Потом он говорил нам, что знаком с главой миграционной службы Норвегии, и это тоже превратилось в какой-то ритуал:
— Мы вместе учились на юридическом в Осло. Я послал ему письмо, попросил безотлагательно заняться рассмотрением вашего дела. Приходите на следующей неделе. Вид на жительство вас уже наверняка будет ждать.
— Ну, вот видите, — подытоживал отец после каждой беседы. — Надежда есть. Это всего лишь вопрос времени.
— Что ж, может быть, — как правило, сдавалась мама.
Так шли дни, наступила осень. Из-за непогоды мы все чаще сидели у себя в комнате и все реже гуляли, а о долгих прогулках уже и мечтать не приходилось. Родители что-то обсуждали, читали или играли в карты. Мама регулярно ходила в супермаркет за углом. Утро плавно переходило в день, день плавно переходил в вечер. Казалось, время утратило всякий смысл, но вместе с тем вокруг него так или иначе крутились все разговоры, ожидание лежало на нас тяжким грузом. Жалкие сбережения родителей таяли.
В окно барабанил дождь, я валялся на кровати, уставившись в давно не беленный потолок, и воображал, как мои венские одноклассники сидят на уроках или играют во дворе.
Я часто разрезал лист бумаги и скатывал из бумажных полосочек маленькие белые шарики, а потом, как следует их послюнявив, лепил из них какое-то подобие человечков.
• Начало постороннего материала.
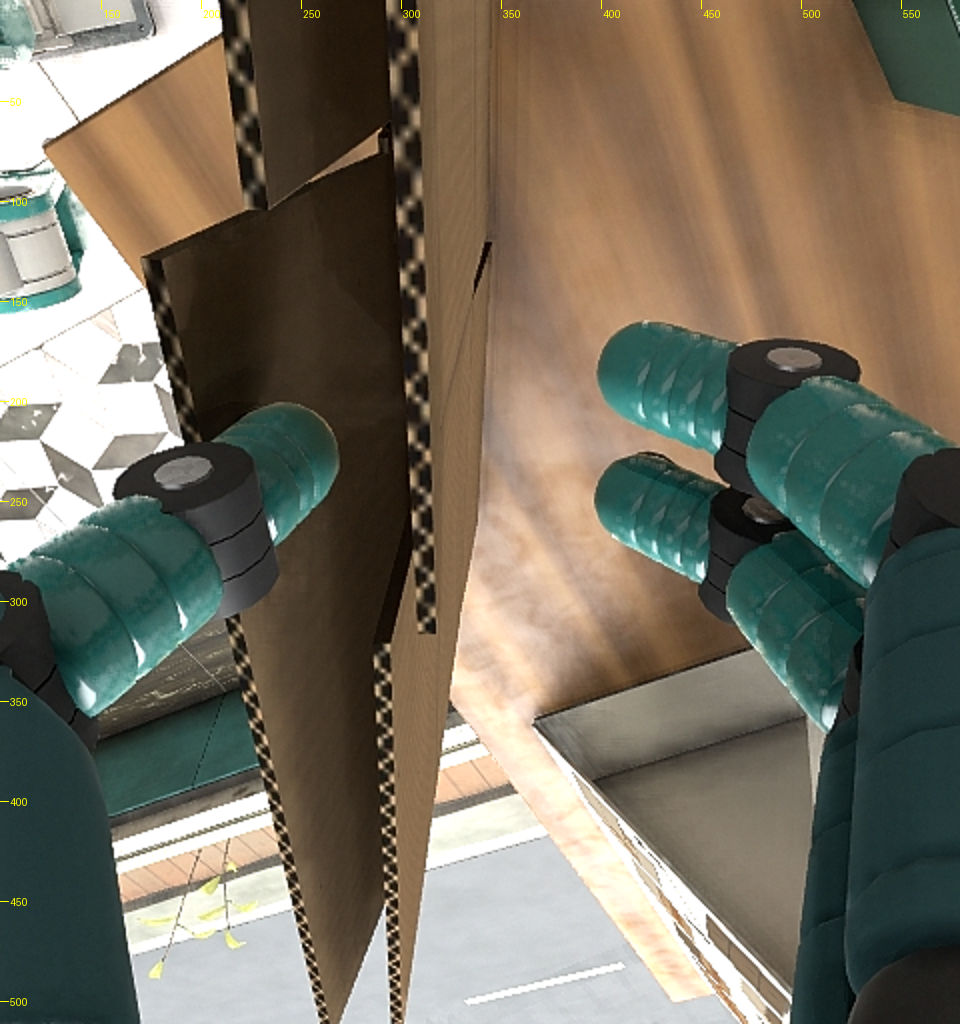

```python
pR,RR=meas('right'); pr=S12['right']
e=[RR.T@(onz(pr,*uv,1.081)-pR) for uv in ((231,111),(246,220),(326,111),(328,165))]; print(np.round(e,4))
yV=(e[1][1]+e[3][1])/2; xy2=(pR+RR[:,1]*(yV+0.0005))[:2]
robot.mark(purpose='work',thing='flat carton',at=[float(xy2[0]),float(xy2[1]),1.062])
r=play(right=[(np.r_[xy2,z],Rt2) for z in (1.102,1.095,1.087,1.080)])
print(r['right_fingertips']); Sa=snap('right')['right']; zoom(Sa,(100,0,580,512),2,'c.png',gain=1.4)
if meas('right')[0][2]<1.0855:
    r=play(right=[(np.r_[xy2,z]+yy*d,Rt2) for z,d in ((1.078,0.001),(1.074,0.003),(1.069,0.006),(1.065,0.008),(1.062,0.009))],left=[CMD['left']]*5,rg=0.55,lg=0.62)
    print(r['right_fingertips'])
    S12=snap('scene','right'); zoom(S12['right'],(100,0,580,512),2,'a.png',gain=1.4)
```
Потом я выстраивал их на своей кровати, поверх желтовато-коричневого одеяла, от которого пахло пылью. Шарики я рассаживал рядами, из рядов получался прямоугольник. Каждому я давал имя. Кристиан был довольно толстый, поэтому для него я выбрал шарик побольше. Роберт — самый маленький, а значит, его я делал из крошки. Тобиас был какой-то квадратный. Девочек я лепил длинненькими и тоненькими, вроде комариков. Все сидели так же, как в моем классе. Кто с кем за одной партой, я до сих пор помнил.
Для себя я, разумеется, всегда выбирал самый большой и красивый шарик. Больше меня была только учительница. На нее чаше всего уходило пол-листа, а то и целый. Когда она вызывала кого-нибудь к доске, я выкатывал шарик из рядов и подвигал его к краю кровати.
Мои игры часто мешали отцу, ведь шарики разговаривали, читали вслух сочинения, болтали на уроках, учительница ругала их и ставила в угол.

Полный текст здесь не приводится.